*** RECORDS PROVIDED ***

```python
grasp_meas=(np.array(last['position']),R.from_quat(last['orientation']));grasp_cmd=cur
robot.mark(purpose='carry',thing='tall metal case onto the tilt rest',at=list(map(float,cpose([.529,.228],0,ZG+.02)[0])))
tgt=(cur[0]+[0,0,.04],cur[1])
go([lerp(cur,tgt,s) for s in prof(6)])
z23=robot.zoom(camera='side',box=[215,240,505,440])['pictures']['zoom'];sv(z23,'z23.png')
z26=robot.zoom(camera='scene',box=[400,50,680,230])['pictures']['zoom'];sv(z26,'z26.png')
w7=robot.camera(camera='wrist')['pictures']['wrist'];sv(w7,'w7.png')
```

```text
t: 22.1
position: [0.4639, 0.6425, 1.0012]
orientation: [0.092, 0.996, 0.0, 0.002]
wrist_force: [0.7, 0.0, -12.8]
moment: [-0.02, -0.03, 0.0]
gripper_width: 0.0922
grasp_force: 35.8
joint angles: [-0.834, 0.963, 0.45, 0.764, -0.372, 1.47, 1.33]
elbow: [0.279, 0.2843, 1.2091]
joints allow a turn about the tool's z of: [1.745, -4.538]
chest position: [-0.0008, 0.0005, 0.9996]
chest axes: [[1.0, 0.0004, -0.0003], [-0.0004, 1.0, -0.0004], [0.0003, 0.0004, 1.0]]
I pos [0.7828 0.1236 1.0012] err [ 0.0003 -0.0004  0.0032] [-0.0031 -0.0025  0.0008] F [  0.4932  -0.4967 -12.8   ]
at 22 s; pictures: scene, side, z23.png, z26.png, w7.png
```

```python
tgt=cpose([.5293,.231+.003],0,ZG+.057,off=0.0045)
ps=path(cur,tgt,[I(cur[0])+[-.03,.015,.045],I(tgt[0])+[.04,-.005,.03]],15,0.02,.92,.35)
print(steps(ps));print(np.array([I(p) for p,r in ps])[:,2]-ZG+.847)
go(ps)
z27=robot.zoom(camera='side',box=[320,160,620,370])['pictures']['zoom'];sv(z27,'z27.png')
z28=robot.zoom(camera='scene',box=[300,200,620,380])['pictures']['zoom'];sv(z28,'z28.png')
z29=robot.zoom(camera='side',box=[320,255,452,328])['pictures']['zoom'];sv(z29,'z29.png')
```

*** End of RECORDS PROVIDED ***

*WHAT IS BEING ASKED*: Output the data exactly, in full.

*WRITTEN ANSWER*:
```python
grasp_meas=(np.array(last['position']),R.from_quat(last['orientation']));grasp_cmd=cur
robot.mark(purpose='carry',thing='tall metal case onto the tilt rest',at=list(map(float,cpose([.529,.228],0,ZG+.02)[0])))
tgt=(cur[0]+[0,0,.04],cur[1])
go([lerp(cur,tgt,s) for s in prof(6)])
z23=robot.zoom(camera='side',box=[215,240,505,440])['pictures']['zoom'];sv(z23,'z23.png')
z26=robot.zoom(camera='scene',box=[400,50,680,230])['pictures']['zoom'];sv(z26,'z26.png')
w7=robot.camera(camera='wrist')['pictures']['wrist'];sv(w7,'w7.png')
```

```text
t: 22.1
position: [0.4639, 0.6425, 1.0012]
orientation: [0.092, 0.996, 0.0, 0.002]
wrist_force: [0.7, 0.0, -12.8]
moment: [-0.02, -0.03, 0.0]
gripper_width: 0.0922
grasp_force: 35.8
joint angles: [-0.834, 0.963, 0.45, 0.764, -0.372, 1.47, 1.33]
elbow: [0.279, 0.2843, 1.2091]
joints allow a turn about the tool's z of: [1.745, -4.538]
chest position: [-0.0008, 0.0005, 0.9996]
chest axes: [[1.0, 0.0004, -0.0003], [-0.0004, 1.0, -0.0004], [0.0003, 0.0004, 1.0]]
I pos [0.7828 0.1236 1.0012] err [ 0.0003 -0.0004  0.0032] [-0.0031 -0.0025  0.0008] F [  0.4932  -0.4967 -12.8   ]
at 22 s; pictures: scene, side, z23.png, z26.png, w7.png
```

```python
tgt=cpose([.5293,.231+.003],0,ZG+.057,off=0.0045)
ps=path(cur,tgt,[I(cur[0])+[-.03,.015,.045],I(tgt[0])+[.04,-.005,.03]],15,0.02,.92,.35)
print(steps(ps));print(np.array([I(p) for p,r in ps])[:,2]-ZG+.847)
go(ps)
z27=robot.zoom(camera='side',box=[320,160,620,370])['pictures']['zoom'];sv(z27,'z27.png')
z28=robot.zoom(camera='scene',box=[300,200,620,380])['pictures']['zoom'];sv(z28,'z28.png')
z29=robot.zoom(camera='side',box=[320,255,452,328])['pictures']['zoom'];sv(z29,'z29.png')
```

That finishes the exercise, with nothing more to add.